Researches in public finance have clarified the effects of tax policies that are neither originally intended nor easily observable. This work contributes to the literature of public finance by rigorously examining the effects of three particular tax policies using quantitative models and econometric analysis.

Chapter 1 aims to answer the question as to what is the optimal apportionment formula for the US state corporate income tax. States have raised sales apportionment weight and lower payroll weight to stimulate local labor demand. However, the policy discussions often ignore the negative effect of sales apportionment tax; the tax distorts the sales allocation of firms across states and causes an increase in local price level in the state. I construct a quantitative model that incorporates the effects of apportionment formula both on local labor demand and on the price level. The calibration suggests that the sales weight should be zero for the optimal tax policy of a single state because the negative effect on price level outweighs the positive effect on local labor under a range of plausible parameters.

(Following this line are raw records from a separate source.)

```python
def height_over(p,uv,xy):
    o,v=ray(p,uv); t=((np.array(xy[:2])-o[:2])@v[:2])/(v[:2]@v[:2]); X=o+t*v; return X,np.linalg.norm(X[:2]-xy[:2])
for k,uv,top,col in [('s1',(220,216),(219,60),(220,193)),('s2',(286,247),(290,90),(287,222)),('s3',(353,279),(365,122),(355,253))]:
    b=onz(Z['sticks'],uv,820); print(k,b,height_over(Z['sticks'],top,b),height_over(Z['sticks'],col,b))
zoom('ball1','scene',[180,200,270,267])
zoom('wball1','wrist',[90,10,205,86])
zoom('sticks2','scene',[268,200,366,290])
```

Chapter 2 studies the effect of taxation on entrepreneurs' risk-taking, portfolio choice, and economic growth in the presence of a moral hazard problem in a dynamic general equilibrium model. The moral hazard problem occurs because the return of a type of entrepreneurial project depends on entrepreneurs' effort, which is private information. By collecting proportional consumption tax and redistributing the revenue, the government offers an opportunity for risk sharing to encourage risk-taking and spur economic growth. We show that when the moral hazard problem is absent, the full insurance is optimal in terms of welfare, and the economy grows faster. But if the moral hazard problem exists even in a slight degree, risk sharing through taxation cannot improve welfare.

Chapter 3 examines the relationship between household marginal tax rates and the probability of owning rental housing. I focus on the special provisions about passive losses introduced by 1986 TRA to test the theoretical prediction about this relationship. The empirical results based on the Surveys of Consumer Finances offer modest support for the prediction.